Before attaining the post of professor of Africana studies at Smith College, Giddings taught at Spelman College, where she was one of the United Negro Fund Distinguished Scholar. As well as at Princeton and Duke Universities and at Douglass College/Rutgers University, as the Laurie Chair in Women’s Studies.
For “Ida: A Sword Among Lions”, Paula received the Gustavus Myers Center for the Study of Bigotry and Human Rights Outstanding Book Award, the Letitia Woods Brown Book Prize, and was the Nonfiction winner of the Black Caucus of the American Library Association Literary Award in 2009. It also won The Los Angeles Times Book Prize for Biography and was one of the finalists for the National Book Critics Circle Award.

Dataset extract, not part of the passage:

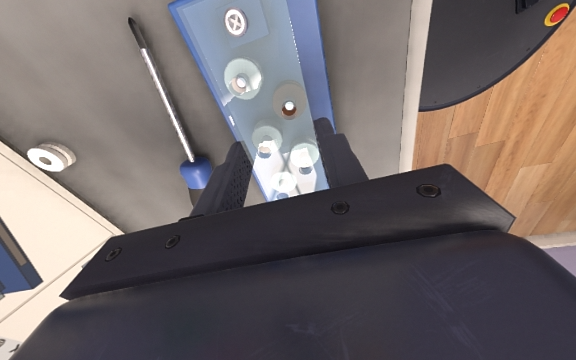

“When and Where I Enter” is a non-fiction book published in the year 1984. Not only is this an eloquent testament to all the unsung contributions of individual women to this nation, but to the collective activism which has elevated the race and women’s movements that define all of our times.

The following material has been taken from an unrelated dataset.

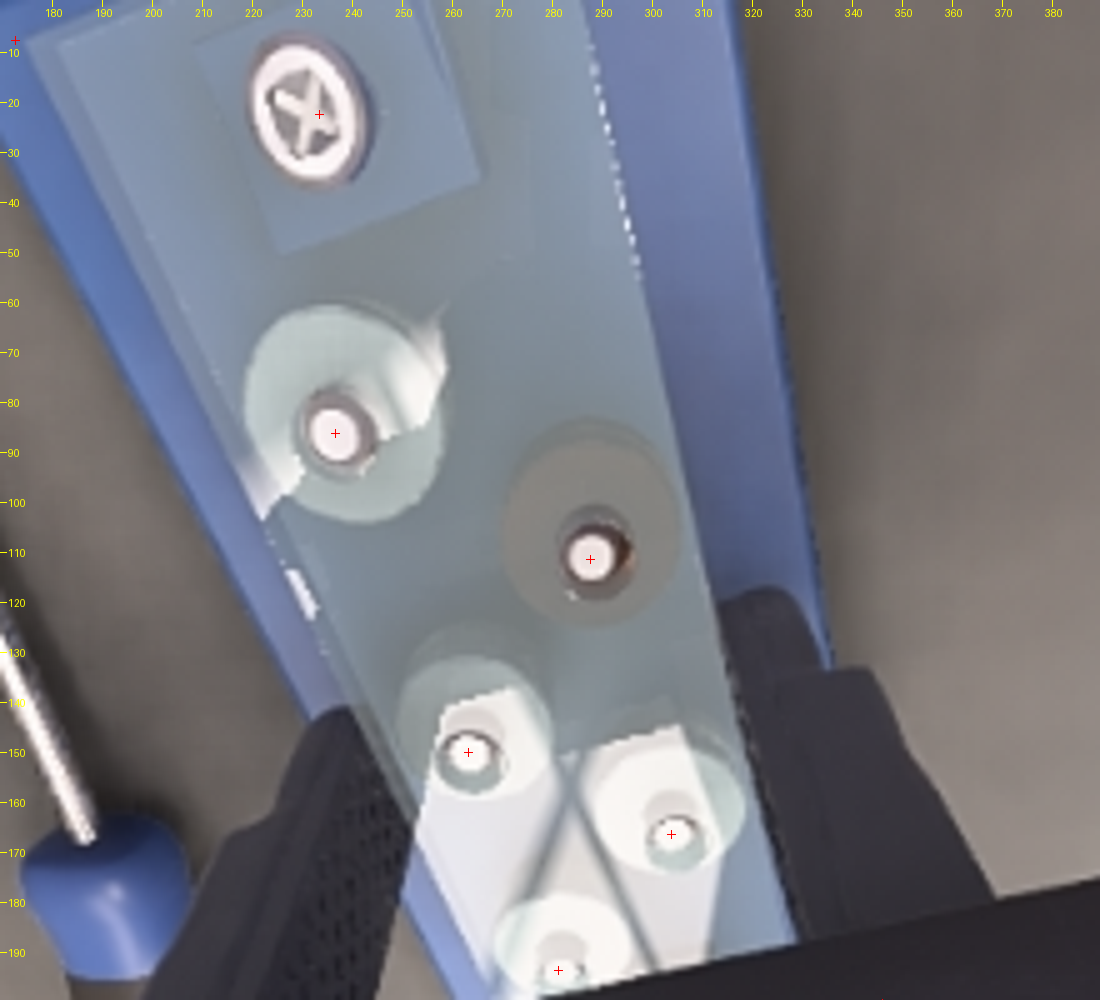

From Ida B. Wells to the very first black Presidential candidate, Shirley Chisholm. And from the struggle for suffrage and equal protections under the law to the anti-lynching movement Giddings tells the stories of black women able to transcend the dual discrimination of gender and race. And whose legacy inspires modern generations.
Forty years after the Voting Rights Act’s passing, when phrases such as ‘wrongful imprisonment’ and ‘affirmative action’ are rallying cries, Giddings words resonate now more than they ever did.
“In Search of Sisterhood” is a non-fiction book published in the year 1988. This history of the biggest black women’s organization in America isn’t only the story of Delta Sigma Theta Sorority (DST), however, it is also the telling of the increasing involvement of black women in the social, political, and economic affairs in America. Founded during a time when liberal arts education was seen widely as dangerous, futile, or impractical for black people, particularly women, DST is, according to Paula, a ‘compelling reflection of black women’s aspirations for society and themselves’.
Paula notes that unlike the other organizations that had racial goals, Delta Sigma Theta was founded to benefit and change individuals rather than society. As a sorority, it was founded in order to bring women together as sisters, however at the same time, to address divisive and often class-related problems that black women were faced with in society. There is, Giddings believed, a tension between these goals that makes Delta Sigma Theta a fascinating microcosm of black women’s struggles as well as their organizations.
Readers liked all of the detailed information that is provided about this sorority and overall, the book offers a great introduction to this sorority.
“Ida: A Sword Among Lions” is a non-fiction book published in the year 2009. From a thinker that Maya Angelou has praised for shining “a bright light on women’s lives left in the shadows of history”, comes this definitive biography on Ida B. Wells. She was a crusading journalist and pioneer in the fight for women’s suffrage and against lynchings and segregation.
Ida B. Wells was born into slavery and grew up in the Victorian age. But she emerged, through fierce political battles and progressive thinking, as the very first modern black woman in the history of the nation.
She began her activist career when she attempted to segregate a first-class railway car in Memphis. After getting thrown bodily off the car, Ida wrote about this incident for black Baptist papers, beginning her career as a journalist. However her most abiding battle would be the one against lynching, a crime in which she saw every theme she held dearest coalesce: the law, sexuality, and race.
This does a great job of giving insight and readers gained a much great appreciation for Wells’ crusade against white mob lynching of blacks in the twentieth century. This book is history at its best: intelligent, clear, and moving; which makes this a book just as priceless as the subject it is looking at.